Vishal dan Milan bisa melihat mata dan leher Kasta selalu bergerak. Cowok berkumis tipis itu disapa dan menyapa beberapa gadis. Dan inilah alasan Vishal memperingatkan temannya itu tempo lalu ——soal jangan memacari Milan atau Sagita. Vishal sangat tahu tabiat Kasta. Walau bersahabat, ia tidak tidak memungkiri kalau Kasta berengsek. Bisa hancur persahabatan Empat Serangkai kalau Kasta memacari satu di antara mereka.

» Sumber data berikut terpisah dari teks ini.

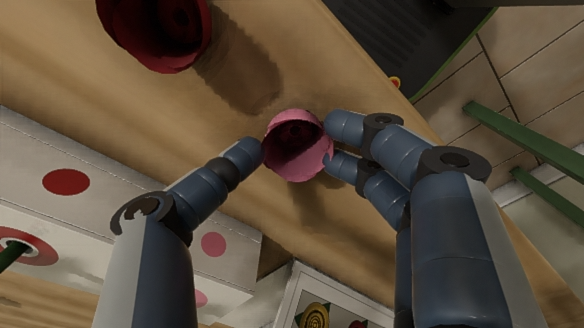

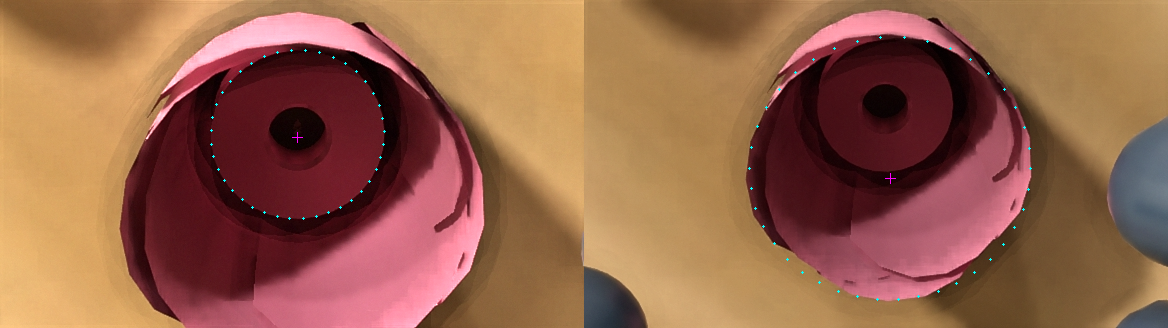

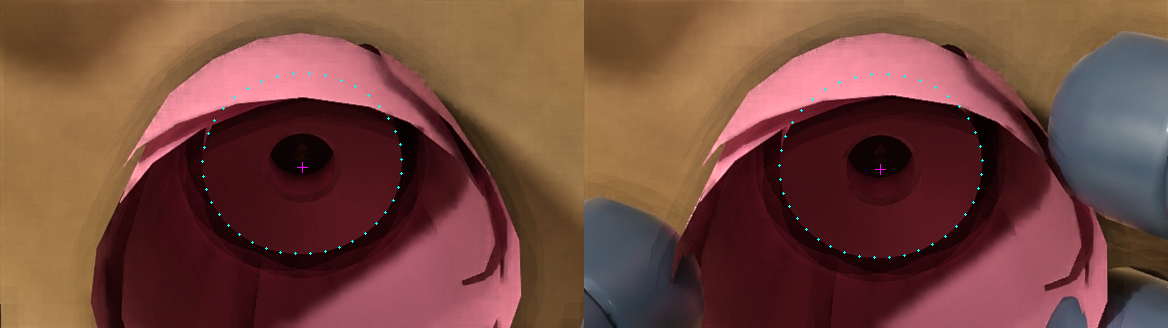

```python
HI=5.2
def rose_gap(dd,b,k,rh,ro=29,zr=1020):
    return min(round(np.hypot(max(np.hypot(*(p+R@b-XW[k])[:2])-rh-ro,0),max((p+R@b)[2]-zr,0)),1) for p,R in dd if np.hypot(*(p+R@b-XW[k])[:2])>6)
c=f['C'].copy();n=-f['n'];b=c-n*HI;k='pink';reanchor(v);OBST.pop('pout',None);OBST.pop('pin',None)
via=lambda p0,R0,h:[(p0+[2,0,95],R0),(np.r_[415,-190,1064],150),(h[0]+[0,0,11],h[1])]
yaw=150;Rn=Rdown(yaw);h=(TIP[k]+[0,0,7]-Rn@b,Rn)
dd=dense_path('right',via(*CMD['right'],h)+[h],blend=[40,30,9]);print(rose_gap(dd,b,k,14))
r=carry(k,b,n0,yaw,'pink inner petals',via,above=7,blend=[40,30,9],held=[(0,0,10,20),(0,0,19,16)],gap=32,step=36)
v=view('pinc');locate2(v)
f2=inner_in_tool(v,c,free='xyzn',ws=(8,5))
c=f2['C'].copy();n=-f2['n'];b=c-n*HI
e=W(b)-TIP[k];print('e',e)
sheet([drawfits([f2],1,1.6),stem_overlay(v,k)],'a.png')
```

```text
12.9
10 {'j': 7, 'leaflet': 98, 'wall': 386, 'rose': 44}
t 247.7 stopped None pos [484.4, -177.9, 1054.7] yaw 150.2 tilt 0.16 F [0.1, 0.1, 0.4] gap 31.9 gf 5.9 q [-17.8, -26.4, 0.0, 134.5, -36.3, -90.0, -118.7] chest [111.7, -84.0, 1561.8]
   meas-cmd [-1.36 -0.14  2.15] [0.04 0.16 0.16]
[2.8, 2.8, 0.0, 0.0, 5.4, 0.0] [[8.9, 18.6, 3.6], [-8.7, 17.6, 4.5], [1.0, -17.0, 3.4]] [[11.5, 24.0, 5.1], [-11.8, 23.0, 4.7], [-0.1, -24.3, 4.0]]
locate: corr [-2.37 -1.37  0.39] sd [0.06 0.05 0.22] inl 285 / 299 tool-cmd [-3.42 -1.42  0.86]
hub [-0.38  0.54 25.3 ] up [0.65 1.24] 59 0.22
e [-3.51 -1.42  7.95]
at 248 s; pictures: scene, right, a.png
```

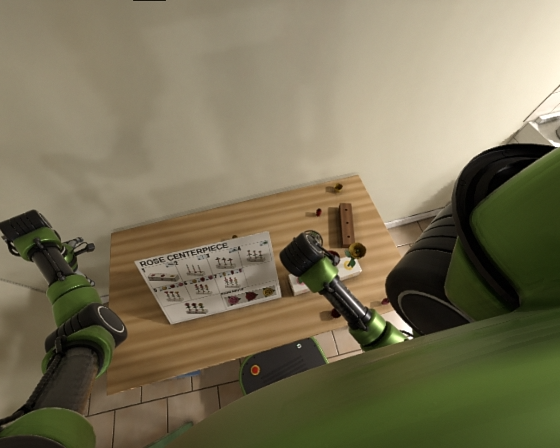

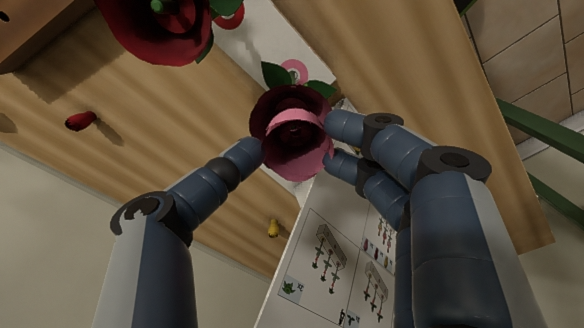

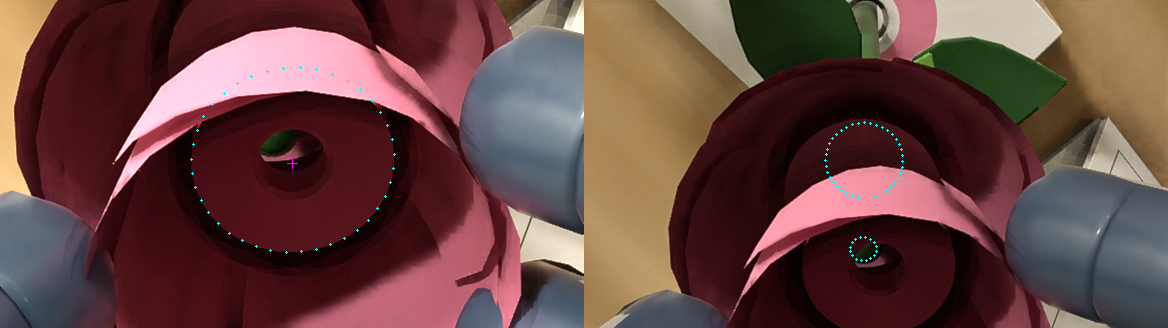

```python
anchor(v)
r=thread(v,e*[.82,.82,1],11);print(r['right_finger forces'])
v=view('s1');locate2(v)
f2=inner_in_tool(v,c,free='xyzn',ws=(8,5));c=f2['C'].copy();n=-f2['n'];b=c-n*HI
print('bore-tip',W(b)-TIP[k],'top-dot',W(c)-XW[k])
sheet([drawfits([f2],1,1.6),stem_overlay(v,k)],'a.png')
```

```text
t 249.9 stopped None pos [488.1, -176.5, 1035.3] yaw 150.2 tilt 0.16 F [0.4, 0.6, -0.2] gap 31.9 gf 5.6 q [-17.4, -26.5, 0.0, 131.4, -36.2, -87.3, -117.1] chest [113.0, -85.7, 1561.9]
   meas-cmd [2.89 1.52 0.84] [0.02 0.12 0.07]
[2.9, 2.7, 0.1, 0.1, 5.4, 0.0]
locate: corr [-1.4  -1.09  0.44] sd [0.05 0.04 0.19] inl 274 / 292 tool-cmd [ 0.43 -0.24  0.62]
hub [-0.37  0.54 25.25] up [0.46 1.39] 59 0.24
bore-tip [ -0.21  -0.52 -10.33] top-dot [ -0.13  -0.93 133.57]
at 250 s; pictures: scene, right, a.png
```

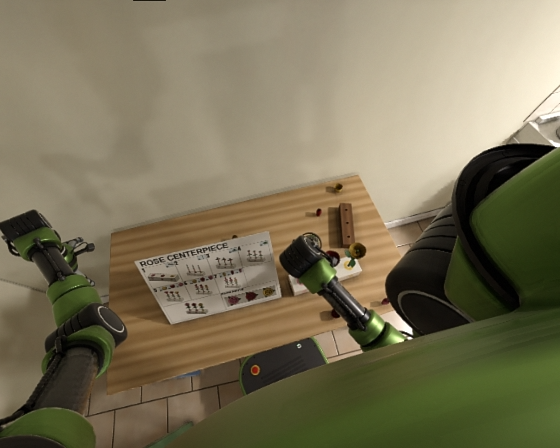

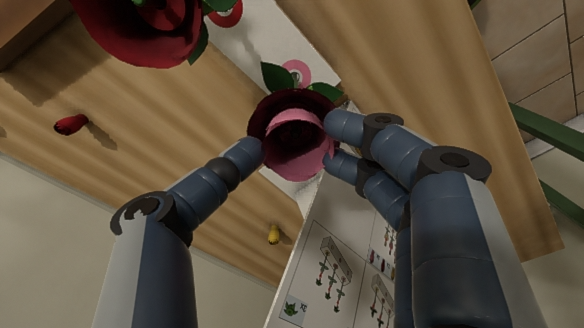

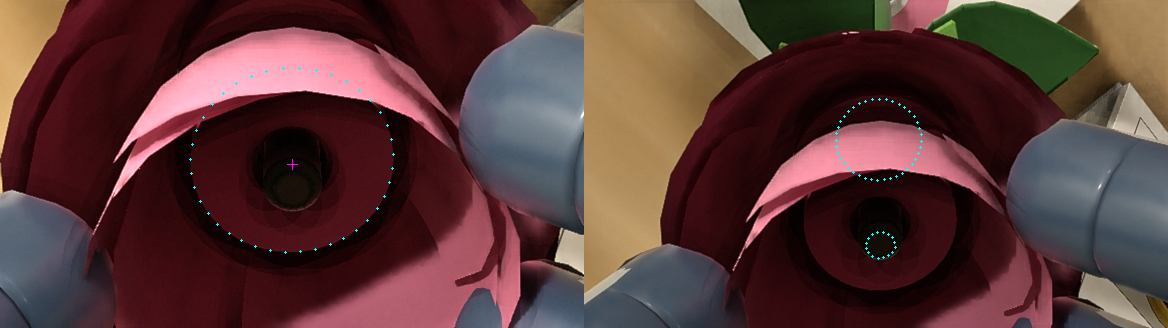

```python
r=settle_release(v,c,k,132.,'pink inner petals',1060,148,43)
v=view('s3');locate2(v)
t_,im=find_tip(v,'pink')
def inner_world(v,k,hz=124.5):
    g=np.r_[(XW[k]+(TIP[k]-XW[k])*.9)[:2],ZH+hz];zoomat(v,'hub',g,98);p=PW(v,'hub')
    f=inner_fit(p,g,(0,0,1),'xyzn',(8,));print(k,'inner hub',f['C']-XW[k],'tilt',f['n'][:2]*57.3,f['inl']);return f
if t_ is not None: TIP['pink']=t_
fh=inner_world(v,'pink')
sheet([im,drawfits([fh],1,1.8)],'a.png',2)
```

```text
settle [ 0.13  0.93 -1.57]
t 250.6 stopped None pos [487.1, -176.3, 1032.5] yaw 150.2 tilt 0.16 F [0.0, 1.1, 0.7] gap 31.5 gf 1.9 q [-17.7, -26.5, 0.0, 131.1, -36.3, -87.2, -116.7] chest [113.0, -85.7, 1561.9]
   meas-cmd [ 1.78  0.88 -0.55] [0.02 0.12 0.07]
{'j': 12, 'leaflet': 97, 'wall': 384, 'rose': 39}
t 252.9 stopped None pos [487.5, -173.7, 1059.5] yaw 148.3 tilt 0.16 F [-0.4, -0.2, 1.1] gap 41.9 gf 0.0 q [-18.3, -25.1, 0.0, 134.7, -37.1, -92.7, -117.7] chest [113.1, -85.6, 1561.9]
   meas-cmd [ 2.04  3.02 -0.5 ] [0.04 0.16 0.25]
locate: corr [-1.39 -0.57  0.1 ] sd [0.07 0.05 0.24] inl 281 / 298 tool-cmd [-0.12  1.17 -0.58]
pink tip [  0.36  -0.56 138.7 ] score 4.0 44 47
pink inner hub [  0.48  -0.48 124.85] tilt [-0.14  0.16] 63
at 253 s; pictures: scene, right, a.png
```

“Lumayan. Nggak usah main solo kalau ada mereka, Vi.”

Vishal tidak terkejut ketika Kasta bicara begitu. Si Motindo ini pernah mengaku sudah tidak perjakan sejak usia lima belas tahun. Vishal ngeri-ngeri sedap berteman dengannya. Kalau orang tuanya tahu, bisa kena amuk. Setelah dua bulan kenal, baru ketahuan juga kalau cowok itu tiga tahun lebih tua dari yang lain.

“Jangan bercanda lo, Kas. Buruan sebutin tanggal yang benar,” kata Sagita waktu itu. Mereka sedang mengerjakan tugas Bahasa Indonesia. Kebetulan ada data diri yang harus diisi.

“Ngapa nggak percaya, sih?” Kasta langsung mengeluarkan dompet dan menarik secarik kartu. Mata Vishal dan Sagita membulat. Itu Kartu Tanda Penduduk alias KTP. Astaga, jadi memang benar Kasta setua itu?!

“Anjir, kita beda tiga tahun,” kata Sagita seraya menuliskan tanggal lahir Kasta di lembar tugasnya. “Pernah nggak naik kelas apa gimana?”

“Telat masuk.”

“Ngibul! Orang mah telat masuk setahun atau dua.”

Kasta mengangkat bahu, tidak menjawab lagi.

Dari kenyataan itu Vishal akhirnya paham kenapa Kasta lebih 'apapun' dibanding teman-teman lain. Bukan saja postur tubuhnya lebih matang, kelakuannya pun seperti bukan anak SMA. Dia seperti punya jam terbang super. Teristimewa soal perempuan. Sering Vishal saksikan sahabatnya itu gonta-ganti cewek. Bilangnya memang bukan pacar, tapi justru itulah yang mengerikan. Tanpa status kenapa cewek-cewek itu mau saja dipeluk, dicium, diremas, bahkan (mungkin) ditiduri.

“Dih, siapa, tuh?” Kasta bertanya ketika mereka sampai di daun pintu kelas.

Sagita tampak sudah bangun. Duduk sebelahan dengan cowok yang seingat Kasta bukan penghuni kelas. Gadis yang sejak pagi duduk bersamanya itu tampak asyik dengan lawan bicaranya. Sesekali mengangguk, juga terkekeh.

“Gibran, kelas sebelah,” kata Milan. “Kapten eskul basket.”

Vishal mengangguk. “Sudah mulai PDKT ternyata.”

“Yep,” jawab Milan.

“Ha? Gimana?”

Vishal mendongak ke wajah Kasta yang beberapa senti lebih tinggi dari keningnya. Kentara sekali nada suara temannya ini terdengar tidak suka. Vishal tidak nyaman dengan kenyataan itu.

“Beberapa waktu lalu Sagita sempat bilang, katanya dimintain nomor hape sama anak basket. Ternyata Gibran ini orangnya.”

Sebelum Milan melanjutkan, Kasta rupanya sudah maju duluan. Cowok itu berjalan ke bangku miliknya. Tidak disangka, Kasta langsung merebah di atas meja, kedua tangannya menyangga kepala. Sontak sepasang manusia di sebelahnya terkejut. Sagita bahkan menggebuk perut Kasta saking kagetnya.

“Sucipto, ngagetin anjir!”

Kasta menyampingkan posisi tidur. Satu tangan menyangga kepala, pose santai seperti di pantai. “Yang punya bangku balik. Minggir, dong, Om.”